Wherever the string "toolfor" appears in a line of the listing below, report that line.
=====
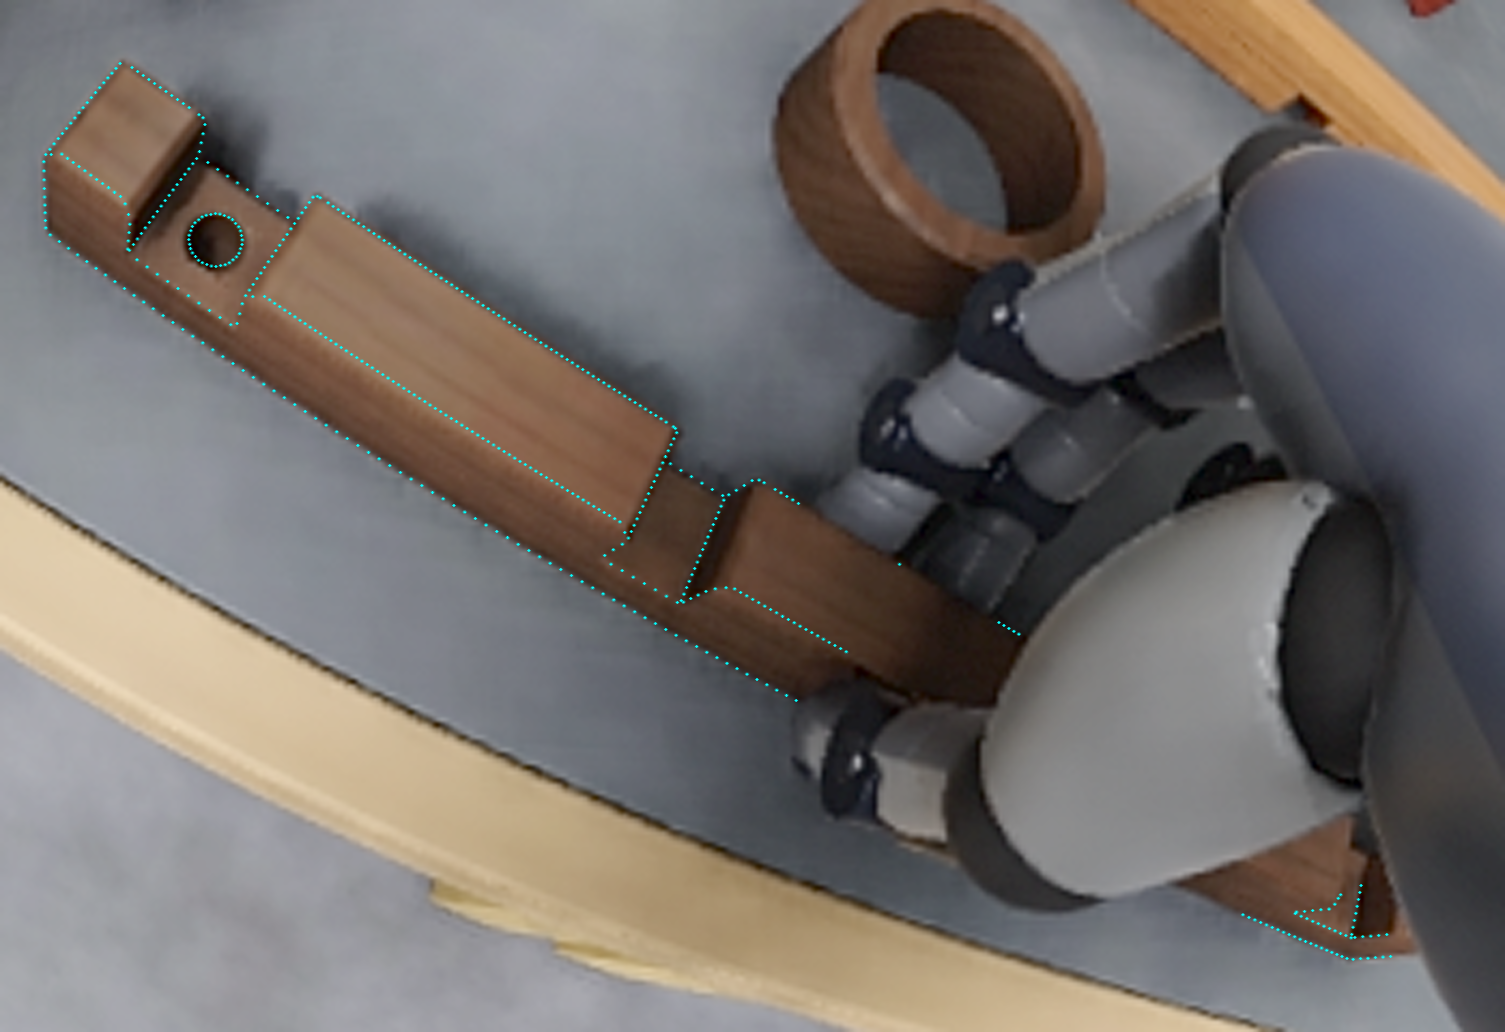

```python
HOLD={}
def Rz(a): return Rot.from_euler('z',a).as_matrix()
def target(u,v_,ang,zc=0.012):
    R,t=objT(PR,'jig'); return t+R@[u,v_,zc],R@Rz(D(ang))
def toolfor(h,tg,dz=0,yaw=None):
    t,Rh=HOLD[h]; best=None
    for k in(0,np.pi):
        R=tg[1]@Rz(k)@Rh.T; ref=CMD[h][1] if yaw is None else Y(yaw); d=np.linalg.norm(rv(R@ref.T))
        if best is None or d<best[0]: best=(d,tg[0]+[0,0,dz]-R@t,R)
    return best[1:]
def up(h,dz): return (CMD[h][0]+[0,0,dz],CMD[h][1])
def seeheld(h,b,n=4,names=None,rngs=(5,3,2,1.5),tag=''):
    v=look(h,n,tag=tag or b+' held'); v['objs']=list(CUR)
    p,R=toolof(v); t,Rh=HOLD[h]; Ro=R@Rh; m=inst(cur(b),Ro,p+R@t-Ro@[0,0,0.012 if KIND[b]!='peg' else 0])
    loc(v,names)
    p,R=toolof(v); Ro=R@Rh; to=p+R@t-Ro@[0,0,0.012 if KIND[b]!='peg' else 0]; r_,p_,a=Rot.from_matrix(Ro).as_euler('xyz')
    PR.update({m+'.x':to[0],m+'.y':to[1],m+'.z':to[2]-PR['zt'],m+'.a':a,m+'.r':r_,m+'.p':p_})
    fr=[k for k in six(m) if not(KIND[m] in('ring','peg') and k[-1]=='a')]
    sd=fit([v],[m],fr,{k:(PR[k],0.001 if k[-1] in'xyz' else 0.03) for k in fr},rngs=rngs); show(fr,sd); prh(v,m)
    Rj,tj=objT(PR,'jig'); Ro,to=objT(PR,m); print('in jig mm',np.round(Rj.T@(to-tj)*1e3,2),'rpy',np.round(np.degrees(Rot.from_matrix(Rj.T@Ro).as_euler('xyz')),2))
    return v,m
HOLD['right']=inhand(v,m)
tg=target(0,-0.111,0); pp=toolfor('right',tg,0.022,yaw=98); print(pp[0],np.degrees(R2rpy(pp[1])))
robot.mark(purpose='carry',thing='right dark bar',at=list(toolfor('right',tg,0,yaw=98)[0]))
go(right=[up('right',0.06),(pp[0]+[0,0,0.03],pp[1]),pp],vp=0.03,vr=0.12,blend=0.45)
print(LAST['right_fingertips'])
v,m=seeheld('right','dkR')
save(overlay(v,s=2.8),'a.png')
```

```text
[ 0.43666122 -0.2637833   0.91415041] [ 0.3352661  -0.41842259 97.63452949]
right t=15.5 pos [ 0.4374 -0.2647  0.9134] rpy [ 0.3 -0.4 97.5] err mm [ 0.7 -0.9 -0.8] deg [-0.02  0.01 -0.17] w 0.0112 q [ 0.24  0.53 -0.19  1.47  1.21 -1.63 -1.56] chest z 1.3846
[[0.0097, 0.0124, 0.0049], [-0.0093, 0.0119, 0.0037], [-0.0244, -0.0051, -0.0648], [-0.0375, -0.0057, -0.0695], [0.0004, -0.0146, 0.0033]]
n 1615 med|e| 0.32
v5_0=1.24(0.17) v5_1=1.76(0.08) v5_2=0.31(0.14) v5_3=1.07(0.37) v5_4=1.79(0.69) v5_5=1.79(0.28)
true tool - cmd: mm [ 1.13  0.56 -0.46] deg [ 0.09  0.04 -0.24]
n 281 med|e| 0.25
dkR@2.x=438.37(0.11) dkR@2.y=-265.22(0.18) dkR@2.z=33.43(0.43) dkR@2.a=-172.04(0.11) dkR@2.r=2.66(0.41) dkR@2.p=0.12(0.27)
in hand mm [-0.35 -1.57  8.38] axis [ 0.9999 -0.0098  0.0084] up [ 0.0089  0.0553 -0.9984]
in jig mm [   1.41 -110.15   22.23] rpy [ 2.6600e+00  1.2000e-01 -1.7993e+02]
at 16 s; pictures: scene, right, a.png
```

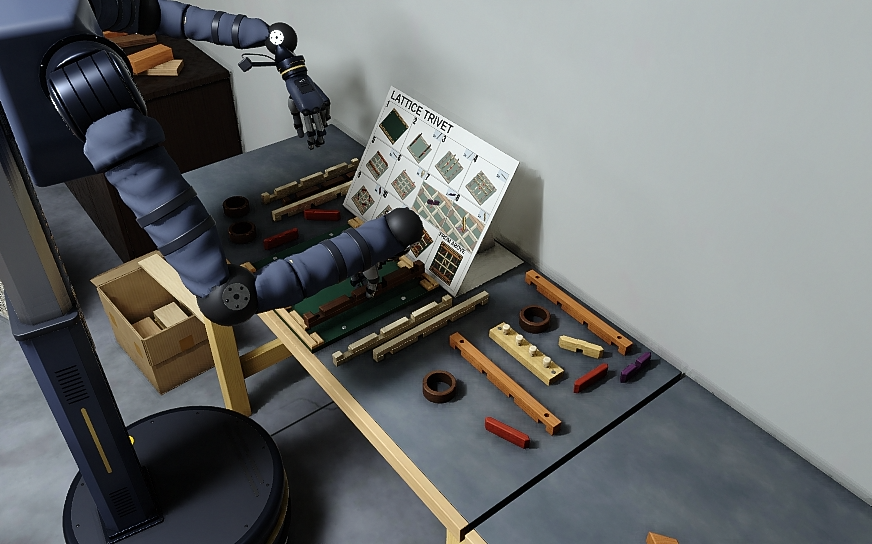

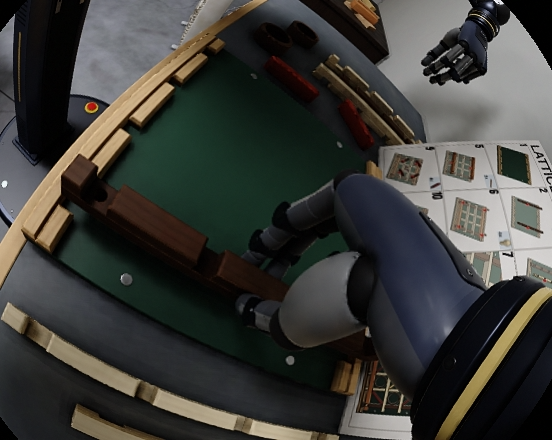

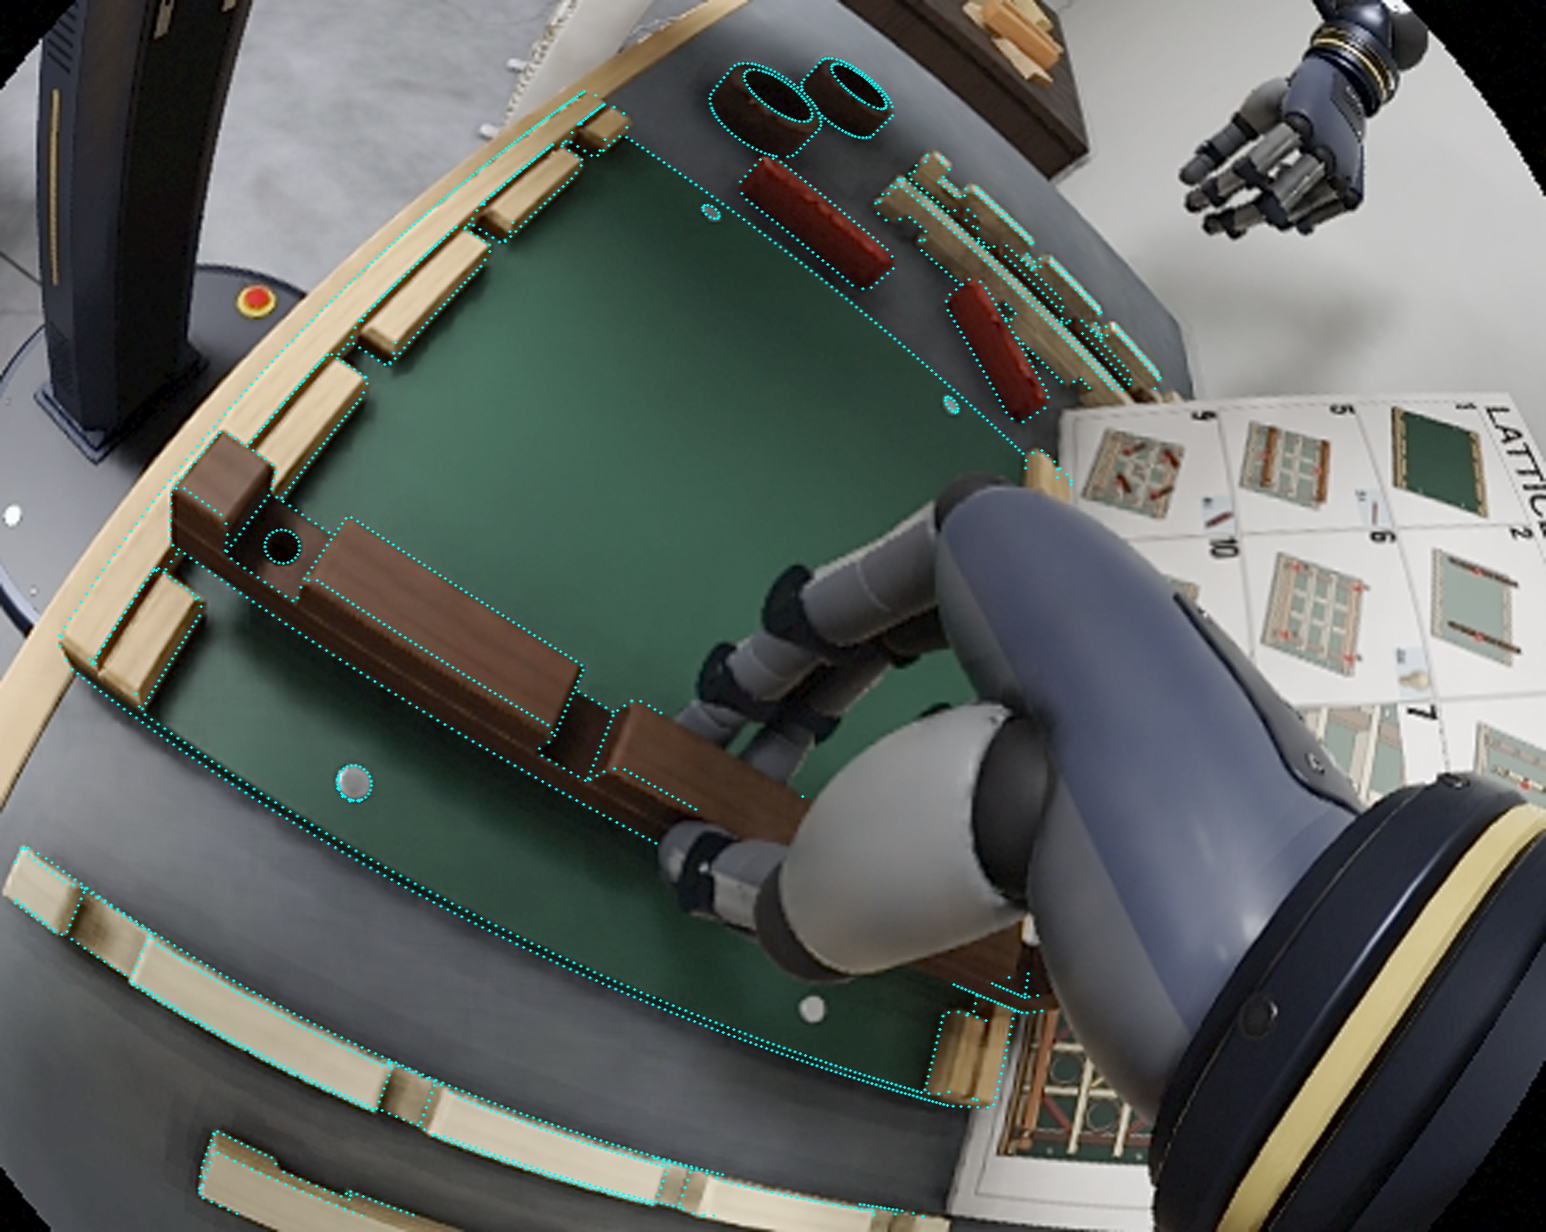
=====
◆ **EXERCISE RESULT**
def toolfor(h,tg,dz=0,yaw=None):
tg=target(0,-0.111,0); pp=toolfor('right',tg,0.022,yaw=98); print(pp[0],np.degrees(R2rpy(pp[1])))
robot.mark(purpose='carry',thing='right dark bar',at=list(toolfor('right',tg,0,yaw=98)[0]))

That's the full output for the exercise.